I can copy and paste!
'Lessons'
Natter 71: Someone is wrong on the Internet
Off-topic discussion. Wanna talk about corsets, duct tape, or physics? This is the place. Detailed discussion of any current-season TV must be whitefonted.
she was okay with fixing stuff and finding simple errors and copying and pasting, but he wouldn't trust her with a whole ne application.
Um. It sounds like she doesn't have the skill set to be a summer intern.
Seconding shrift. Usability sounds like a safe, comforting, happy place.
I can copy and paste!
me too!
And me!
I can cut and paste LIKE A BOSS.
I usually can!
I can copy and paste!
RIGHT NOW. AIFG.
::updates resume to say "developer"::
I frustrate developer and then make them laugh. Today, they were exasperated with us ops people because we couldn't agree on anydamnedthing. Our lead dev is a ragehead notorious for losing it, but he's never been able to go off on me (first would be the last, frankly, but people are amazed at the situations I've gotten into with him where he did not lose it.) He was...ramping up.
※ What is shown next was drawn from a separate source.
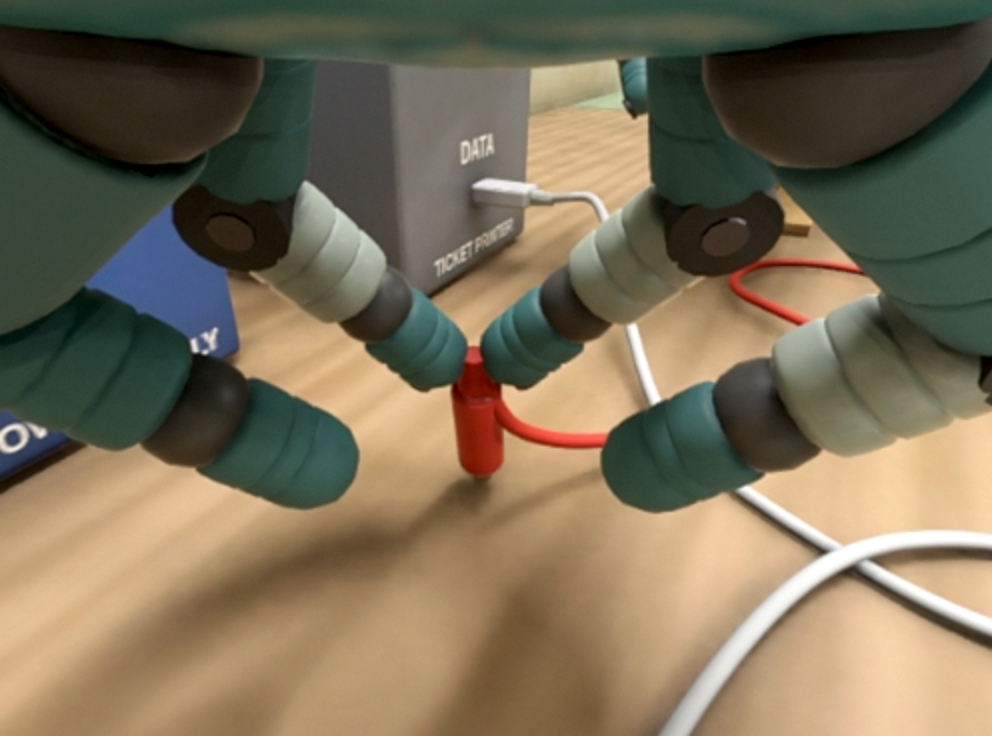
I said somberly "daddy doesn't like it when when us kids fight!" and it totally took the wind out of his sails. He actually had to put his head on the table, he was laughing so hard.
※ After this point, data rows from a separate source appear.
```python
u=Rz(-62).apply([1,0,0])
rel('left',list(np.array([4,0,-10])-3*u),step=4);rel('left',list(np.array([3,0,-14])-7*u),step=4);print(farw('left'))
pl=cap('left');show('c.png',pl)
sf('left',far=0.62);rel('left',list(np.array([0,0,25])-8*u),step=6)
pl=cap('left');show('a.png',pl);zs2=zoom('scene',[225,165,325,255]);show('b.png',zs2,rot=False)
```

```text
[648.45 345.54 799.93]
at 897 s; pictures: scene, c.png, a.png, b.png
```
I think this is why they keep me around some days.
I swear, I think it is hotter and more humid out there than it was before sunset. SAUNA.
I said somberly "daddy doesn't like it when when us kids fight!" and it totally took the wind out of his sails. He actually had to put his head on the table, he was laughing so hard.
I just imagined a Far Side style cartoon of God driving a sedan while Jesus and Lucifer scuffle in the back seat. "Knock it off, or I'm turning this Creation around!"
Hey, it's hot, my brain isn't getting proper air flow.